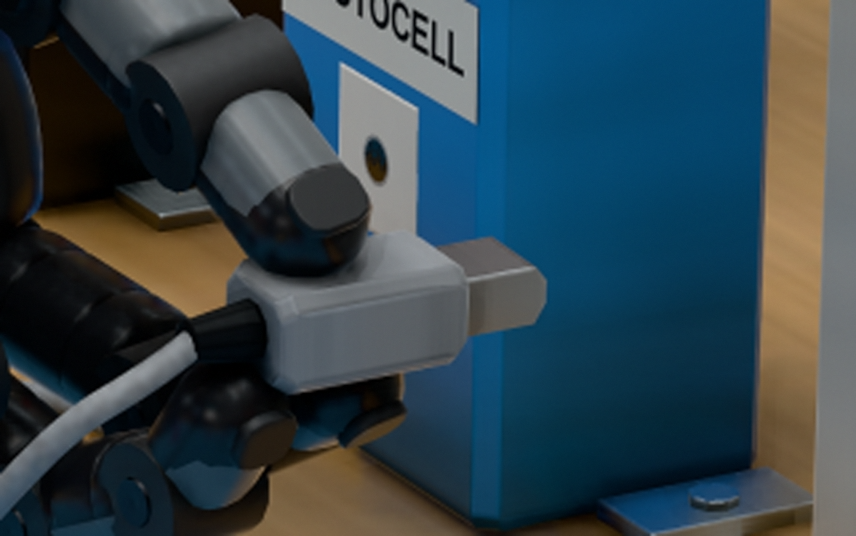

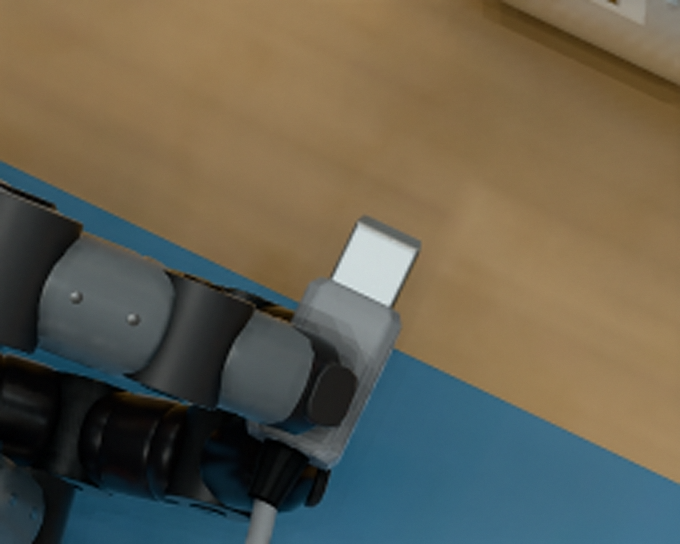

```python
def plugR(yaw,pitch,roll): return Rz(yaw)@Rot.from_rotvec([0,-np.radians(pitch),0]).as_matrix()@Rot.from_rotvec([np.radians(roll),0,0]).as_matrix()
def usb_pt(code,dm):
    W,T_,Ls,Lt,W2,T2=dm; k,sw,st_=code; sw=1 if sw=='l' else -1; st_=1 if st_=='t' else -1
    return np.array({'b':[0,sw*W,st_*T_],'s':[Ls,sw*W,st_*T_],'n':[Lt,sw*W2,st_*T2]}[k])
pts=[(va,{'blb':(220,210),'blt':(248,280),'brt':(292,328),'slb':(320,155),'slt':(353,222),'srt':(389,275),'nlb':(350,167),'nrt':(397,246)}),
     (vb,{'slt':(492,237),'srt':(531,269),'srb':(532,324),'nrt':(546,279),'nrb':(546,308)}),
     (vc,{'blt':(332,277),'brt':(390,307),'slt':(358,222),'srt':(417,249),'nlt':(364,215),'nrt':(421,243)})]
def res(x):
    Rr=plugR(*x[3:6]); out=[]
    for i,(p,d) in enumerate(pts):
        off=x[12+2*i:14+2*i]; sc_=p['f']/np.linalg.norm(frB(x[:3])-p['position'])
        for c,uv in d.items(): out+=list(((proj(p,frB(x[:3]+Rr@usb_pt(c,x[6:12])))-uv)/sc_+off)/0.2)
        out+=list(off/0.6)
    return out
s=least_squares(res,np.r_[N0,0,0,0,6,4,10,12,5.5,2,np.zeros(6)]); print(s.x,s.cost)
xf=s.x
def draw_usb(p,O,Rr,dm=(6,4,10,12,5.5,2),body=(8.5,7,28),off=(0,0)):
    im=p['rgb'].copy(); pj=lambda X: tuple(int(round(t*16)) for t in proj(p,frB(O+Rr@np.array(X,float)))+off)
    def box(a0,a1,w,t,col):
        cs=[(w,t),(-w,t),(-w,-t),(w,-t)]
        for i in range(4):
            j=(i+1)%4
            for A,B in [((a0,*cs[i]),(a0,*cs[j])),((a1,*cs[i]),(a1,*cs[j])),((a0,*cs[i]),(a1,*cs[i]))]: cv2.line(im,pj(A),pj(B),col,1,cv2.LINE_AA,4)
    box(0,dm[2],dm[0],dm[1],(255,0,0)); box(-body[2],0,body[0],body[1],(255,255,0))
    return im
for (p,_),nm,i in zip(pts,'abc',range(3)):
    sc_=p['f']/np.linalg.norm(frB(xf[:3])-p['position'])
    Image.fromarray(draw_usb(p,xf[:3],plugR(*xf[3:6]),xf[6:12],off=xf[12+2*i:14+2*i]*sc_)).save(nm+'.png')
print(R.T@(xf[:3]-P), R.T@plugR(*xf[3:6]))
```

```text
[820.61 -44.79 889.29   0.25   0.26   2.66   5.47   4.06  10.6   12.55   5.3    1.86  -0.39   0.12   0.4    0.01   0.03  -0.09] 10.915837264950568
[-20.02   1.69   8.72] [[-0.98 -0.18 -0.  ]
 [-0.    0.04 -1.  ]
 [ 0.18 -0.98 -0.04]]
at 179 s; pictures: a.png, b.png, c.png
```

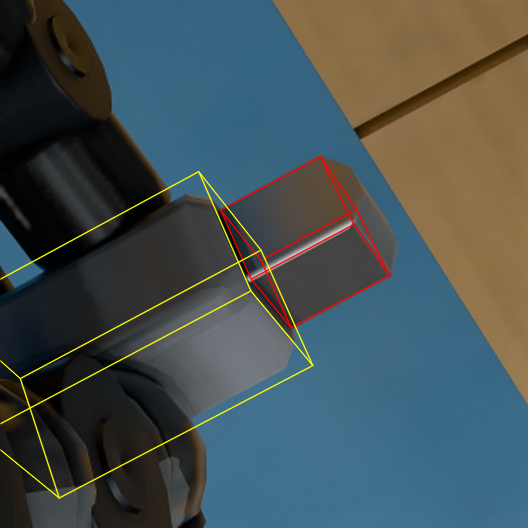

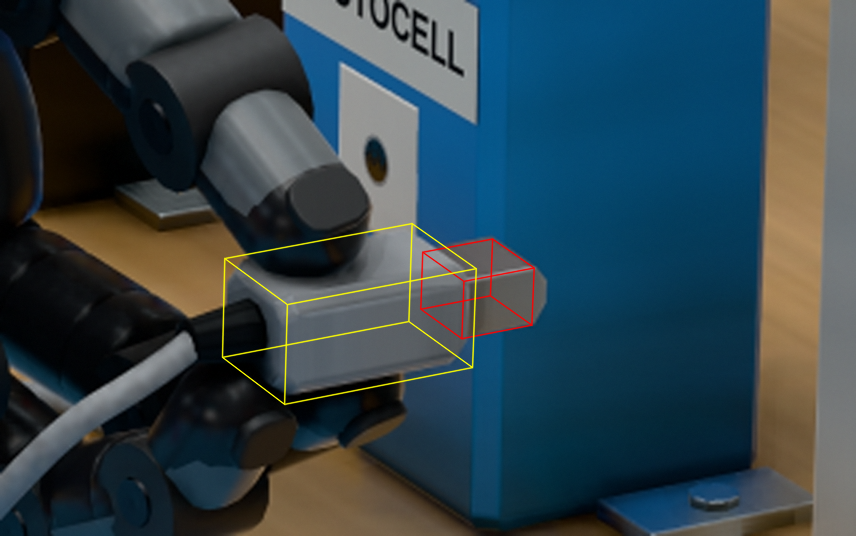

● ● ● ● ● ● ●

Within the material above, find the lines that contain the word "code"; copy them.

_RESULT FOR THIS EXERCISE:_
def usb_pt(code,dm):
    W,T_,Ls,Lt,W2,T2=dm; k,sw,st_=code; sw=1 if sw=='l' else -1; st_=1 if st_=='t' else -1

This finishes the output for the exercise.